Soeharto berpikir Indonesia membutuhkan pihak asing untuk membangun, untuk itu ia menerbitkan UU penanaman modal asing. Dari penanaman modal asing memang cukup berguna untuk membangun Indonesia secara fisik  terutama sarana dan prasarana untuk memajukan perekonomian. Tahun-tahun awal memang banyak dinilai orang cukup bagus. Akan tetapi, dipertengahan jalan banyak yang keliru. Dimulai eksploitasi tambang emas Freeport yang awalnya adalah ingin mengambil tembaga di bumi cendrawasih. Belum lagi pembentukan komisi hutang untung membangun Indonesia  yaitu Inter-Governmental Group on Indonesia (IGGI). Banyak dan yang diterima Indonesia tetapi tidak ada pemerataan pembangunan yang berarti yang ada malah meningkatnya birokratnya yang korupsi. Dan pembangunan Indonesia hanya terpaku pada fisik saja bukan manusianya. Lebih lanjut, Akibat represif pemerintahan Soeharto, yang terjadi adalah masyarakat merasa takut untuk berpendapat, apatis, pragmatis bahkan oportunis.

Coba menilik ke dalam kampus saat ini, ternyata ada kesamaan  dengan orde baru. Ya, Universitas Negeri Jakarta (UNJ) sedang giat-giatnya membangun gedung dalilnya adalah gedungnya sudah kumuh.  “Rencana untuk membangun gedung sudah ada sejak awal konversi IKIP Jakarta menjadi UNJ tahun 1999,” tutur Soeprijanto, Pembantu Rektor (PR) IV disaat menghadiri peluncuran majalah didaktika (17/10). Ia menambahkan, UNJ sendiri baru mendapatkan dananya dari Islamic Deveploment Bank (IDB) tahun 2009. Dan, dari situ pembangunan UNJ terus digalakkan hingga saat ini. Lagi-lagi dana yang digunakan adalah dengan cara berhutang.

Seperti yang diucapkan Soeprijanto disaat yang sama sumber dana UNJ juga bukan hanya dari IDB, ada beberapa lagi tapi yang salah satunya ialah Anggaran Pendapatan dan Belanja Negara Perubahan (APBN-P). Dengan banyaknya dana yang mengalir untuk proyek pembangunan birokrat UNJ pun terlibat masalah korupsi pengadaan labolaturium.
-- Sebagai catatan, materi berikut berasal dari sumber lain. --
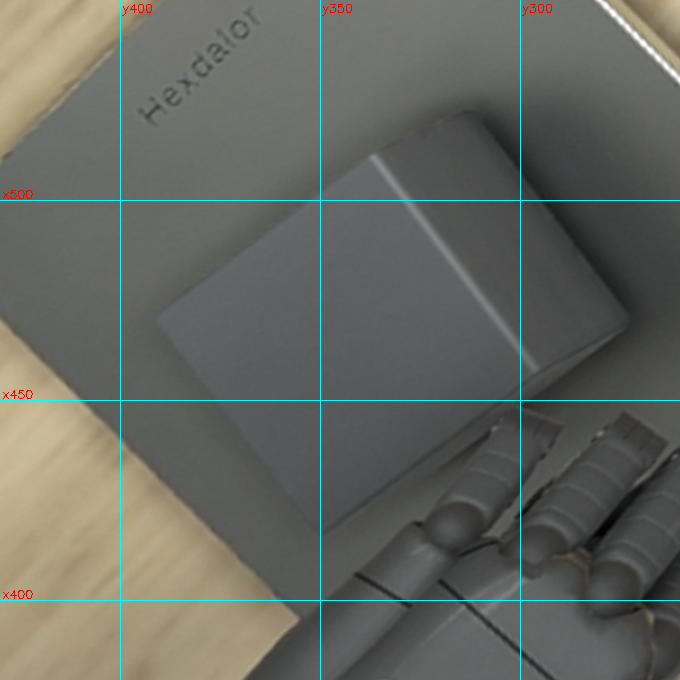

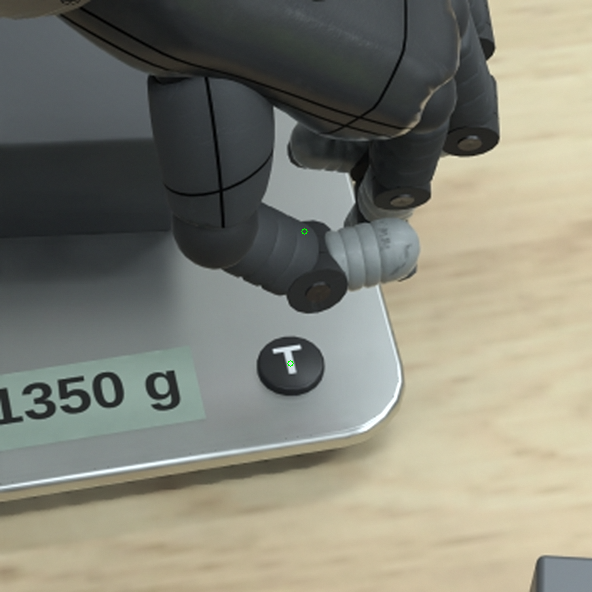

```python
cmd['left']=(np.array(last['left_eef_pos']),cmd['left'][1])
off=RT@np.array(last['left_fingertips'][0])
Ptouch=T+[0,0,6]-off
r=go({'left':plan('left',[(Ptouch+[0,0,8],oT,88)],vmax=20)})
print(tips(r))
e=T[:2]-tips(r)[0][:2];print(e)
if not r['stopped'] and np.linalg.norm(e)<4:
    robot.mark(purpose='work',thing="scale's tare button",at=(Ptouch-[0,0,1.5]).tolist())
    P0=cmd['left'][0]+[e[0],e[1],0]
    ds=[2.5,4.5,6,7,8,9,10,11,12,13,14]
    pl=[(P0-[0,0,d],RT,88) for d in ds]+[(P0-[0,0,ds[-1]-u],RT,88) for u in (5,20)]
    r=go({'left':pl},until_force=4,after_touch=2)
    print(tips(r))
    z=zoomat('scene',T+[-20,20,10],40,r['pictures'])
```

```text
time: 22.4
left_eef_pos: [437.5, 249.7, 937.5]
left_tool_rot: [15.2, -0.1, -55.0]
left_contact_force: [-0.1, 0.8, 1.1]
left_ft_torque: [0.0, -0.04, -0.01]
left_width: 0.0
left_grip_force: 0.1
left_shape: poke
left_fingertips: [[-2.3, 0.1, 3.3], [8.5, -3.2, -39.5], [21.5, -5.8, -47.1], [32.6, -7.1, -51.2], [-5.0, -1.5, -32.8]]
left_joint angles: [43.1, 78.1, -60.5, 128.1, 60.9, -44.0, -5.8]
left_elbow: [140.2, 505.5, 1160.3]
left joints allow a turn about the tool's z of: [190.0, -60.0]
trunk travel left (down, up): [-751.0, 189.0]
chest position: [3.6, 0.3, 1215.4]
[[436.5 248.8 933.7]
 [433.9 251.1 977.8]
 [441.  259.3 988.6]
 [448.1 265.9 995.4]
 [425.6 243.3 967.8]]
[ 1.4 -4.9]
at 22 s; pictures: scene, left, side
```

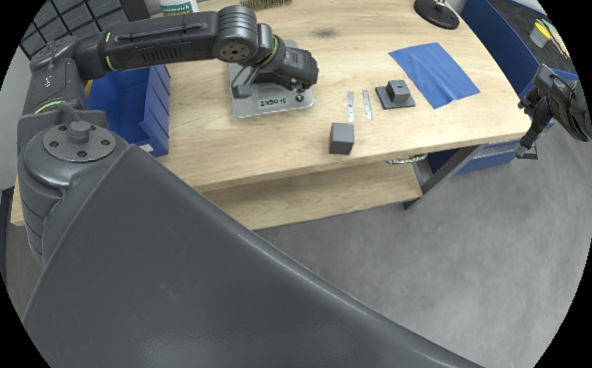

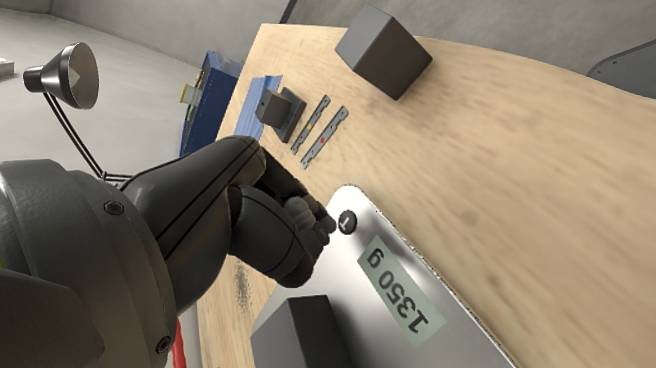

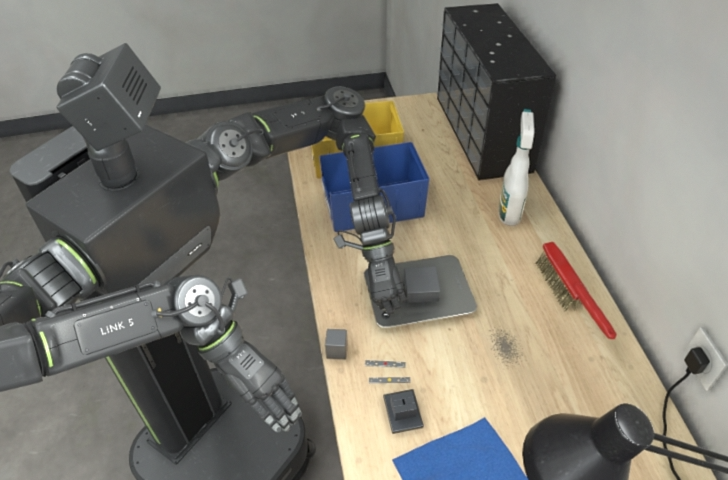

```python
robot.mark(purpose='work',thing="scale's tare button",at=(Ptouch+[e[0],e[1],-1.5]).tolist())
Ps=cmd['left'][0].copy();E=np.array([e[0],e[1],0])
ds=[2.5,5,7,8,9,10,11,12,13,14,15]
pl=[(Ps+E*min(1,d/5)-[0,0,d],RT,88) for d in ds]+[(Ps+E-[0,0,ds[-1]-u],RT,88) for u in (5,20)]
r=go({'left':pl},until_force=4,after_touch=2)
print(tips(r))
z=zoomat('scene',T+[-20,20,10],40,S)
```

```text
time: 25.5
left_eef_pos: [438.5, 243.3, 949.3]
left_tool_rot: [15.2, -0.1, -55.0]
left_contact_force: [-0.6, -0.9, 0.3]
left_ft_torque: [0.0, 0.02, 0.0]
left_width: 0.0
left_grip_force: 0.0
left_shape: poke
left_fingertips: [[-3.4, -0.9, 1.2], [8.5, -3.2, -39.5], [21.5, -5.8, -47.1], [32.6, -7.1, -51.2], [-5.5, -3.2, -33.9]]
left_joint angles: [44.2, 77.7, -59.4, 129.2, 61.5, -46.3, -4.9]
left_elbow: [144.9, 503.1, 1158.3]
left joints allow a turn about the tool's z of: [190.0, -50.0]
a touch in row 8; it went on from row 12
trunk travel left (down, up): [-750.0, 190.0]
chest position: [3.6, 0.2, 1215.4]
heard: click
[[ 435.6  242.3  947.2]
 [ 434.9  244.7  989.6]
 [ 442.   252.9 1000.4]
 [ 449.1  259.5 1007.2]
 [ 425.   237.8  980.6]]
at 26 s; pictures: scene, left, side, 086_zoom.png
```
Lalu kemanakah tujuan pembangunan UNJ ? Menurut Soeprijanto, Tujuan pembangunannya adalah agar UNJ menjadi World Class University dan yang pertama dilihat adalah keadaan fisik UNJ sendiri. Sangat miris ketika mendengar pernyataan tersebut. Ketika yang diutamakan dalam pembangunan lagi-lagi hanya berorientasi pada fisik gedung.

Lalu bagaimana dengan mahasiswanya ? Sudah barang pasti mahasiwanya pun acuh tak acuh karena tuntutan untuk lulus cepat. Dengan biaya kuliah yang membumbung tinggi sebagai akibat dari ketidakpunyaan sumber pendapatan UNJ untuk merawat gedung baru. Karena yang ada dikepala mereka bagaimana caranya lulus dengan cepat. Hal itu ditempuh dengan cara apapun entah hanya yang penting hadir didalam kelas agar mendapat nilai A (sempurna). Atawa, dengan mengerjakan tugas terus menerus hingga dirinya teralenasi dalam masyarakat. Akhirnya, dari hal-hal itu terbentuklah mahasiswa-mahasiswa yang apatis, pragmatis dan oportunis.